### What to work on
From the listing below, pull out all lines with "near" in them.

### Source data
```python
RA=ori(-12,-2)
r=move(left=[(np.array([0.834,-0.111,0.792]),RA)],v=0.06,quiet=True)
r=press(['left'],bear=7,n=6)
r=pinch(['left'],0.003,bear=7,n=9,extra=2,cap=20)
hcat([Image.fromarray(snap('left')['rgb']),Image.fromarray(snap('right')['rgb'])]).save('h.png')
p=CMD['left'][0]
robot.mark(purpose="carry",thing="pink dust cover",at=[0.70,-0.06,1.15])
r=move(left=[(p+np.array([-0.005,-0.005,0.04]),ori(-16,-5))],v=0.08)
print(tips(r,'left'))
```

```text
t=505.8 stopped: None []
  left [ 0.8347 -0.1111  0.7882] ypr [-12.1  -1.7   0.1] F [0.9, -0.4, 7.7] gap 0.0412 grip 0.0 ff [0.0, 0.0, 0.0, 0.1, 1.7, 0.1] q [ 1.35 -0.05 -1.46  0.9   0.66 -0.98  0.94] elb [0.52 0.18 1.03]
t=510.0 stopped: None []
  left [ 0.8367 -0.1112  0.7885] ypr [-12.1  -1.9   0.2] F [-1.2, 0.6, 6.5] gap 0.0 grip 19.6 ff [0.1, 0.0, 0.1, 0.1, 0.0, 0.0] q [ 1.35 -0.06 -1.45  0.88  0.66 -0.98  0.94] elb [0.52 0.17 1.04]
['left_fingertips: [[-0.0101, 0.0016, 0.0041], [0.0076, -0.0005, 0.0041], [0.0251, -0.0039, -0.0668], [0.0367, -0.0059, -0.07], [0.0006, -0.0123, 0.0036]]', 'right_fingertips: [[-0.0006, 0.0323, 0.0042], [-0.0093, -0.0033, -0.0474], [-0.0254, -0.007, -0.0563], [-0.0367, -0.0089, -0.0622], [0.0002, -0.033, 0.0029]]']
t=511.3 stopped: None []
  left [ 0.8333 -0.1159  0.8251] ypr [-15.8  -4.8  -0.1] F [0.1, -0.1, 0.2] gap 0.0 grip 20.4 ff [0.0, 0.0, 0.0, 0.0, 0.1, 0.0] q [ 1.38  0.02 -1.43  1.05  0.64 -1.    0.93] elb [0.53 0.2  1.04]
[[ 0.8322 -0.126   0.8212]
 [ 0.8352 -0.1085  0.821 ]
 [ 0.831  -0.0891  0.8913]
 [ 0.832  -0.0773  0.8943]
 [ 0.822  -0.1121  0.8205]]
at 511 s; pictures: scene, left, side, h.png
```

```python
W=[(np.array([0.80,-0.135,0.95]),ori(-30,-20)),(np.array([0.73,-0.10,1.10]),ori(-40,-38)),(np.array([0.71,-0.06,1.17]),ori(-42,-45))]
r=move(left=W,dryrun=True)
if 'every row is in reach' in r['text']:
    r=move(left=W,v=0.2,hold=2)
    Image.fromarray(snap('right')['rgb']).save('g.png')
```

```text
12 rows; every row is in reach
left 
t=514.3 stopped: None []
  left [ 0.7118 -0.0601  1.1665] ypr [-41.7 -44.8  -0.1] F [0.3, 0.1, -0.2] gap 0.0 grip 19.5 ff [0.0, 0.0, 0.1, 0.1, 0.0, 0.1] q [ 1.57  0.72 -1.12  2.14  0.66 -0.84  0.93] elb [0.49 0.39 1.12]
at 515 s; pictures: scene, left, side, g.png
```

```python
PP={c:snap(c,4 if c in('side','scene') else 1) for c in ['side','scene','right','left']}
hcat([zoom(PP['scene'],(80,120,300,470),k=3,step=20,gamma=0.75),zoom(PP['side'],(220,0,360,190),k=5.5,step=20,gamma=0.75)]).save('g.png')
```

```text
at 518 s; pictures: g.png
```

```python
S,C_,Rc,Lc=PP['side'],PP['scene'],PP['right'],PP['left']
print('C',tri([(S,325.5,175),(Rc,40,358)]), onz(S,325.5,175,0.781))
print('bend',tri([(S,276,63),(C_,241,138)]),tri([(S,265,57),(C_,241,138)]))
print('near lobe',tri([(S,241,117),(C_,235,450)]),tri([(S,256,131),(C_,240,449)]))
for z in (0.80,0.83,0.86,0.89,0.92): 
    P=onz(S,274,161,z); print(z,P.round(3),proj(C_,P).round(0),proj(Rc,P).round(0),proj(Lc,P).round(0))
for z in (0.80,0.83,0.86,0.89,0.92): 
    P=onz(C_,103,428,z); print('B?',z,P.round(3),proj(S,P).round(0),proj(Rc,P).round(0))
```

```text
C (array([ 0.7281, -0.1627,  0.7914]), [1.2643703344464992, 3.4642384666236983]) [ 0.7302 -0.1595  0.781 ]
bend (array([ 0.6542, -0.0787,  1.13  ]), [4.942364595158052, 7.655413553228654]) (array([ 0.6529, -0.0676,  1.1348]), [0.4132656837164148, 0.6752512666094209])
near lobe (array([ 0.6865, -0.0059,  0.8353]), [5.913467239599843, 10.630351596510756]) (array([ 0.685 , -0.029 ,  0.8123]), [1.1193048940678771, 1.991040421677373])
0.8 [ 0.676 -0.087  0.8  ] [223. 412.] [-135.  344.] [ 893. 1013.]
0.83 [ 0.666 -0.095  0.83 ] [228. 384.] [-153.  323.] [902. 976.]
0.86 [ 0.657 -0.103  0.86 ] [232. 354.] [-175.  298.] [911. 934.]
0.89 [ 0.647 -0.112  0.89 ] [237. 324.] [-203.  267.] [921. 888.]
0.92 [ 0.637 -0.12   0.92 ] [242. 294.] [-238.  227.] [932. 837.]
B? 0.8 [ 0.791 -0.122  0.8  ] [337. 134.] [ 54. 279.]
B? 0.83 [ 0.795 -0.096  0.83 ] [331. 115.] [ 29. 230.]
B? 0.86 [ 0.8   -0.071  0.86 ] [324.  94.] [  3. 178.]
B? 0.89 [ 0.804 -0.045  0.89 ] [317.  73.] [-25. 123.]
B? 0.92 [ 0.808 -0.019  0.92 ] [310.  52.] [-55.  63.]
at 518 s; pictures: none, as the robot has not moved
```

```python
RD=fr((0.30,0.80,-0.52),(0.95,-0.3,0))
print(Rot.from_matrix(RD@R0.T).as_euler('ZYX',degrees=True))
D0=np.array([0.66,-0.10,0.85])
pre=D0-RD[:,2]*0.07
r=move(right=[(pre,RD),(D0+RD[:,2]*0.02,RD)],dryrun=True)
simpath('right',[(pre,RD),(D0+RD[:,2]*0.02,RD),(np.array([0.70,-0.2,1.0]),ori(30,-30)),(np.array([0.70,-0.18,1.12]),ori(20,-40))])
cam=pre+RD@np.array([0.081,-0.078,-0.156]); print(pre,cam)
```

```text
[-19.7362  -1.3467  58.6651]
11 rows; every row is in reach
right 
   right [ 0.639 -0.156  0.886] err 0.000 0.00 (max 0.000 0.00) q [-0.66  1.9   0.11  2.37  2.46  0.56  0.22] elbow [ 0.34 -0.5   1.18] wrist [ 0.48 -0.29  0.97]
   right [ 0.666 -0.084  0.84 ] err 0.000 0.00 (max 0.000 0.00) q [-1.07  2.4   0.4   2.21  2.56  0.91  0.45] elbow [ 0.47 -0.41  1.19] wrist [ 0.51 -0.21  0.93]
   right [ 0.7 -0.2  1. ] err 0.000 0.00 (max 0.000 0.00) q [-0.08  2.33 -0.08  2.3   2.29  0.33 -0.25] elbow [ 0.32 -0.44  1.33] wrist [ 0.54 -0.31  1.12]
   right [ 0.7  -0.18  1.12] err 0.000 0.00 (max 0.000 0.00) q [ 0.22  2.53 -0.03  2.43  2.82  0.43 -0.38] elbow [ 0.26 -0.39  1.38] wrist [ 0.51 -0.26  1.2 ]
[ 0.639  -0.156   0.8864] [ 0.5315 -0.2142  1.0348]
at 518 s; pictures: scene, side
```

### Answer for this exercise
print('near lobe',tri([(S,241,117),(C_,235,450)]),tri([(S,256,131),(C_,240,449)]))
near lobe (array([ 0.6865, -0.0059,  0.8353]), [5.913467239599843, 10.630351596510756]) (array([ 0.685 , -0.029 ,  0.8123]), [1.1193048940678771, 1.991040421677373])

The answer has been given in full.